他算準了距離,默默地從後排走到近前,並沒有引起任何人的主意。而兩條舌頭在修士袍的遮擋之下,也好像鑽井平臺一樣扭著勁朝地裡鑽去,不到半分鐘,就穿過神殿衛隊的包圍圈,將“清醒藥劑”送到了那群潛入者腳底下。
接下來他要做的只是打碎瓶子;並且捅破地面,讓藥劑的氣味散發出來。
清醒藥劑的效力實在是太強了,地面剛裂開一個小口,那領頭之人就聞到一股相當令人難忘的味道。當時他正開口說著什麼,結果實實惠惠地灌了一口進去,登時涕淚橫流。
“小心毒氣!”驟然受到攻擊,但那黑白臉依然沉著。只是他的判斷卻出了偏差;這也難怪,任誰聞到這股惡臭,都不會將它和薰衣服的香精聯絡起來吧?
其實哪還用得著他提醒,幾乎他聲音響起的同時,在場所有人都聞到了空氣中的異味。潛入者有布巾覆面的還能好些,但那些面具,可沒有過濾空氣的效果;更別說神殿一方的人馬了,早已經吐得是昏天黑地。
最妙的是,兩邊都以為這“毒氣”是對方放的:對於潛入者來說,他們是被攻擊的一方;可在神殿方面看來,毒氣很明顯是從對方那邊傳過來,不是他們放的還能有誰?
更別說這幫人一個個都蒙著面,怕是早就準備好這一招了吧!
“卑鄙!”傲獅又驚又怒地罵了一句。本以為對方出面是要與他談判,誰知道居然不聲不響地做了手腳。好在對擁有大量牧師的神殿方來說,毒素還算不得什麼威脅。
在一個長了張娃娃臉,卻有些少白頭的年輕牧師帶領下,四五個低階牧師施展了“驅散術”;而另一邊,那個穿著皮甲的女劍士,也強撐著扯開了一個魔法卷軸。
但結果,令所有人大跌眼鏡。
這是理所當然的。“驅散術”再強,所驅散的也不過是魔法元素,如果是針對某種法術的話,周圍的魔法元素被排斥乾淨。法術自然便無以為繼。
可眼下的臭氣,卻是由一瓶藥水散發出來的,和魔力沒有半毛錢的關係,這要是能驅散才出鬼了。

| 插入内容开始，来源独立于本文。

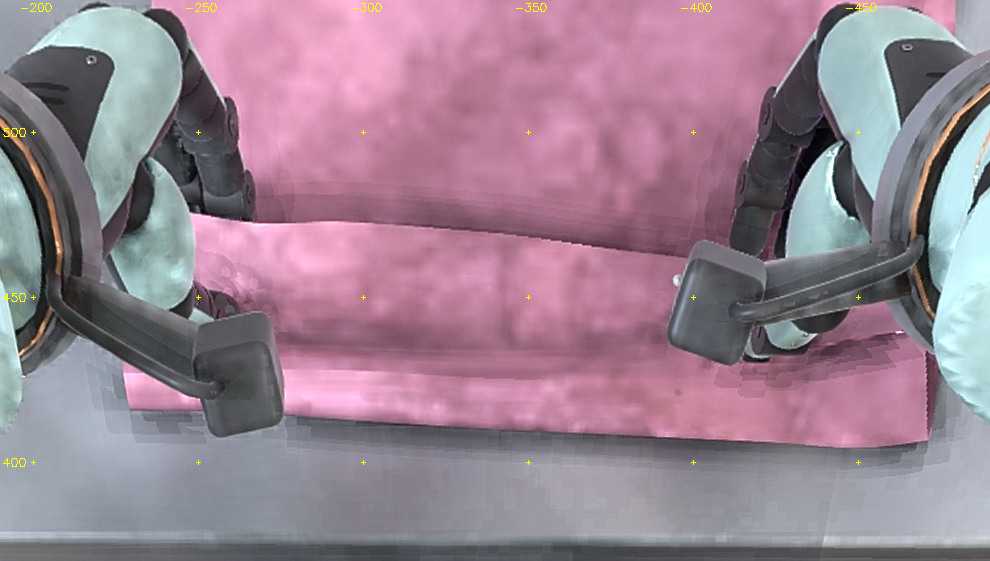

只可惜倉促之間,並沒有人想到這一點,都以為是對方的人中,還藏了一個法力精深的魔法師!正是這個子虛烏有的高階法師,才促使雙方不約而同地做了一個決定:
那就是先下手為強,絕不能給他再次施法的機會!
於是兩波人就如老包所料想的那樣,再一次刀槍並舉的打了起來。雖然大陸上本沒有“擒賊先擒王”這句話,但傲獅審時度勢,還是第一時間就找上了那好像首領的傢伙。
一劍。
這次傲獅沒有喊叫,只是平平實實地一劍當胸刺去,速度既不快,也沒瞧出來有什麼後招變化。但不知道為什麼,就是這簡單的一劍,竟讓老包隱約間,聽到一陣悠長的號角聲!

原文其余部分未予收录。